LA TRIBUNE DIMANCHE — Quel souvenir conservez-vous de votre confrontation avec le « boucher de Lyon » ?
MAITRE ALAIN JAKUBOWICZ — J’avais la trentaine et je ne suis pas sûr d’avoir mesuré, à l’époque, tout ce que ça représentait. J’étais impressionné par la solennité du moment, le nombre de personnes qui occupaient la salle monumentale des pas perdus du tribunal de Lyon. Je représentais des associations, particulièrement le Consistoire israélite de France, et je n’avais pas eu de confrontation au cours de l’instruction, je n’avais jamais vu Klaus Barbie. Son arrivée dans le box m’a marqué, son visage, ses yeux. Il avait un rictus quasi permanent. J’imagine ce que ce rictus sur le visage d’un homme qui torture a pu représenter.
Quels sont les autres moments marquants ?

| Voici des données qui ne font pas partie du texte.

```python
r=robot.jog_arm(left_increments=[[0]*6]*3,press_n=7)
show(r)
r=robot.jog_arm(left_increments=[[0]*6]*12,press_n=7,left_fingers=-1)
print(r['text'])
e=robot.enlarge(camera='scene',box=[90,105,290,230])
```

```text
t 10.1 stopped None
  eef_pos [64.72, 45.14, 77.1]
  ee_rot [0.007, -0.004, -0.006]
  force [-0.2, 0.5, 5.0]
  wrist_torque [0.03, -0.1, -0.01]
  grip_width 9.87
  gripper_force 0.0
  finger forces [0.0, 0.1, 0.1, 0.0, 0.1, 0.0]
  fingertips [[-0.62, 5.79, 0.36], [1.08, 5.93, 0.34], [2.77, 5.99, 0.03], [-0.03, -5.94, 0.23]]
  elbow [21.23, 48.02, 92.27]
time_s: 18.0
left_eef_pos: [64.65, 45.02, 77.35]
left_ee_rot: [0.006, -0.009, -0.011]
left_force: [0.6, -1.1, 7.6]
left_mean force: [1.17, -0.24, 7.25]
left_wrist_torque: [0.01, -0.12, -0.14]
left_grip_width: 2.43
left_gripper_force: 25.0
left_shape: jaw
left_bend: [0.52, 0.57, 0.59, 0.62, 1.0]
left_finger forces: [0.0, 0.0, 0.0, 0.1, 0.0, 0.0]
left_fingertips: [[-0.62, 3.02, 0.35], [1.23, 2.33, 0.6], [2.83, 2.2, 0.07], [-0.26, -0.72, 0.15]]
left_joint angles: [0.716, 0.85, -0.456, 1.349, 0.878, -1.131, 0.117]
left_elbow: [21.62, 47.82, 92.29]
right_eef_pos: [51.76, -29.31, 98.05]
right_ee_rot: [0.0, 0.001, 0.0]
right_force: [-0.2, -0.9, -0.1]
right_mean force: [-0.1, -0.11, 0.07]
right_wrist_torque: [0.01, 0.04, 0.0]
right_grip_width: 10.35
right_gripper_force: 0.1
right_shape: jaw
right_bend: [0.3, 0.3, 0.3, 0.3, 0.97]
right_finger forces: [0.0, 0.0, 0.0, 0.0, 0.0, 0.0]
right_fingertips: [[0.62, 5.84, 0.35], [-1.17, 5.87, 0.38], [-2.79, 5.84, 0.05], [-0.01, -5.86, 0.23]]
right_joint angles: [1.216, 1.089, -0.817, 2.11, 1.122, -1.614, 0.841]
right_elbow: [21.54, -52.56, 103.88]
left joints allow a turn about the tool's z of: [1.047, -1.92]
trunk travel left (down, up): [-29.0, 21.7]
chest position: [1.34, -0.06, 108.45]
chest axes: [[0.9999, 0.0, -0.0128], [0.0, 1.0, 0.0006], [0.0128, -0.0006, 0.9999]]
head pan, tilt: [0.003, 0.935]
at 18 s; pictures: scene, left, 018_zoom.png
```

Dans les premiers jours, la défense, représentée par Jacques Vergès, a développé des moyens de procédure. À l’extérieur du palais, le négationnisme montait, particulièrement à Lyon où sévissait Robert Faurisson, qui avait redonné ses « lettres de noblesse » au négationnisme. Puis il y a eu un tournant, le moment où Klaus Barbie a refusé de comparaître. Un électrochoc pour les victimes. Et finalement un bienfait. Ça a contribué à charger Klaus Barbie. Surtout, ça a facilité les témoignages. Les récits sur les atteintes à la dignité humaine, en particulier des femmes, à la nudité, à l’hygiène, cette théorie de l’Untermensch, du « sous-homme », nous ont fait toucher du doigt le crime contre l’humanité. Faurisson n’a pas pu déverser sa propagande devant des femmes qui racontaient avoir vu les mères et les enfants entrer dans des chambres à gaz et partir en fumée dans les crématoires. Ce fut le meilleur remède contre le négationnisme.